Guelín nos había advertido:

–Nada de miedos, si os dan la mano para saludaros la entregáis

fuertemente, no debéis beber nada de lo que os ofrezcan, salvo si es ron.

En ese caso, tomáis un trago y lo escupís con fuerza al suelo. Y pase lo

que pase no abandonéis el lugar si no os lo digo.

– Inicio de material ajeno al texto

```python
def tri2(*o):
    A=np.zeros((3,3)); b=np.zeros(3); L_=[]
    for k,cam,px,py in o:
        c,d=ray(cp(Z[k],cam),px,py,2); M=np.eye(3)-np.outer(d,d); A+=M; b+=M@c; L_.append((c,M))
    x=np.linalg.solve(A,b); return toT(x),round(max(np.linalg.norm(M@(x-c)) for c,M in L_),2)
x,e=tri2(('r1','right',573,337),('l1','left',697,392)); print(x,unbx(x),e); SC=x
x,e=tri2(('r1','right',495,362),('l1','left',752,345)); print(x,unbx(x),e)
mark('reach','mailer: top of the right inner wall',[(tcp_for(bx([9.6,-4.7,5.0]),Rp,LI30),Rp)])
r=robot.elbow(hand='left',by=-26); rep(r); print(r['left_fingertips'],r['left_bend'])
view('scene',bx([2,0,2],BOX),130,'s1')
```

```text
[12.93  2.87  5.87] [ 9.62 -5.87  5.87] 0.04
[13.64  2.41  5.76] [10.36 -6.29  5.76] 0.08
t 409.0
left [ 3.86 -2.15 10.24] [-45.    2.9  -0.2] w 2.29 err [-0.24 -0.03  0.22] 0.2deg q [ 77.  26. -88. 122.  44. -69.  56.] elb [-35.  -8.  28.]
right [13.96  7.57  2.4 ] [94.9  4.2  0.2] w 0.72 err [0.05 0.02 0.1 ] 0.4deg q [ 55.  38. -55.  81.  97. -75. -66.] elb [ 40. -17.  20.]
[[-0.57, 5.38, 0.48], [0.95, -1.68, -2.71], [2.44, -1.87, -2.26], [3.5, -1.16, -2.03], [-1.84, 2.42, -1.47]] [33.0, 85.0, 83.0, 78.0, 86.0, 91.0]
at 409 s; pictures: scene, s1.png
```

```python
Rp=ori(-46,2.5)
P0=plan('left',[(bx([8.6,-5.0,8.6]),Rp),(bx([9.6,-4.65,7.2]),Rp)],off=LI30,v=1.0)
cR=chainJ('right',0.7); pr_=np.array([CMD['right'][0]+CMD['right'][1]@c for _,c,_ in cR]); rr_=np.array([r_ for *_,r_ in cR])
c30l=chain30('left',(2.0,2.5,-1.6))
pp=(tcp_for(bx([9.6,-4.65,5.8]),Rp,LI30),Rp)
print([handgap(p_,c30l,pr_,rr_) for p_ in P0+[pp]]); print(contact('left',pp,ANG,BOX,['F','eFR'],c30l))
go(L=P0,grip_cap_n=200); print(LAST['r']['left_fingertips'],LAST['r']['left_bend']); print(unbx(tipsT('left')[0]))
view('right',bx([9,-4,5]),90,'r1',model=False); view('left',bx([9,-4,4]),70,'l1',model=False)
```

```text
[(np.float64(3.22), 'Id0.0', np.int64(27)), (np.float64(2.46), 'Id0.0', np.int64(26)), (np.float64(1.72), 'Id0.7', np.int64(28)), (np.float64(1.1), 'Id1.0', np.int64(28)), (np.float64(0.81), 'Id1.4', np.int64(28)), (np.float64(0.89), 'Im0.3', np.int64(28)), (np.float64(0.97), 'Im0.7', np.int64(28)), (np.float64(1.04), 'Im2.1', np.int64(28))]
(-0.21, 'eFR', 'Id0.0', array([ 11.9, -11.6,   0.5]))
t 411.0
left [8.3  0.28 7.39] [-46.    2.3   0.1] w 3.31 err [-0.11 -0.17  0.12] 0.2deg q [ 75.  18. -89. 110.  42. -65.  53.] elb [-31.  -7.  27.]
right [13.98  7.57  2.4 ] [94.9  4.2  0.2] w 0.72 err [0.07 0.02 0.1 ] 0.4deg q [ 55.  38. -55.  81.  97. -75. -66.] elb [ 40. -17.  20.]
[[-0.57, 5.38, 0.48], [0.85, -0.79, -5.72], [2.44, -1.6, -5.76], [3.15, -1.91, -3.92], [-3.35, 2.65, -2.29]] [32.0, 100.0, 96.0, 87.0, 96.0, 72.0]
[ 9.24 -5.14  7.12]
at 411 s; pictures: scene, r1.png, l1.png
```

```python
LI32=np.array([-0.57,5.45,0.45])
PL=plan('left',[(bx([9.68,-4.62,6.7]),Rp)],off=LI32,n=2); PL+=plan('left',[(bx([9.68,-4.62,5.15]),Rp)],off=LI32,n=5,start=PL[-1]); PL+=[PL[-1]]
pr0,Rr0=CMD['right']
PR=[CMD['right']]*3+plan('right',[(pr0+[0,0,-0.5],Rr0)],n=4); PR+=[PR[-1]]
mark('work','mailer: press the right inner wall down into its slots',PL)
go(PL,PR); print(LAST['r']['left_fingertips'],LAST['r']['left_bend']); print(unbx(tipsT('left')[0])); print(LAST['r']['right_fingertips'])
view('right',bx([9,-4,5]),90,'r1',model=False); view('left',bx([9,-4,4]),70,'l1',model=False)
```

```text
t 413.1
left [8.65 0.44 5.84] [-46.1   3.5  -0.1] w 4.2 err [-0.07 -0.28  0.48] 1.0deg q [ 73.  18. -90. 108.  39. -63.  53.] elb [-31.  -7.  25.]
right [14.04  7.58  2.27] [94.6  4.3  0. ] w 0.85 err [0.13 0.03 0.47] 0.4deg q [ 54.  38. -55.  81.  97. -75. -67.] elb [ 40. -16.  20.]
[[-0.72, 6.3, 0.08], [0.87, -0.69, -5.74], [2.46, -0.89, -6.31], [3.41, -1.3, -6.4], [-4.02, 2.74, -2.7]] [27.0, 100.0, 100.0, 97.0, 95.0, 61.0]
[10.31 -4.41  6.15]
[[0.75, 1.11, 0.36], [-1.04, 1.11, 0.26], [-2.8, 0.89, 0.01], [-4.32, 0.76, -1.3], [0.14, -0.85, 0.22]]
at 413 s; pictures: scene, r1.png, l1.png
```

Una vez allí creímos más oportuno acercarnos sólo Guelín y yo. Si

conseguíamos ganarnos su confianza avisaríamos a Manolito y a nuestro

cámara. Nos presentamos y nos invitaron a sentarnos. Unos minutos

después apareció el dueño de la casa, monsieur Balaguer, un negro

claro, alto, delgado y musculoso, con un sombrero de cowboy rojo. Nos

miró duramente y con desdén se acercó a nosotros. Preguntó a Guelín

por qué un blanco como yo estaba interesado en los secretos de su

religión. Le contó que ya conocía el país y que estudiaba los misterios

de su sabiduría. Además los santos ya me habían iniciado en los secretos

de su religión, por lo que se podía confiar en mi. Gracias a su publicidad

consiguió que aceptara hablar conmigo de tú a tú. La conversación se

hizo más fluida y Guelín fue directamente al grano:

–Nos han dicho que tienes diablos que trabajan contigo.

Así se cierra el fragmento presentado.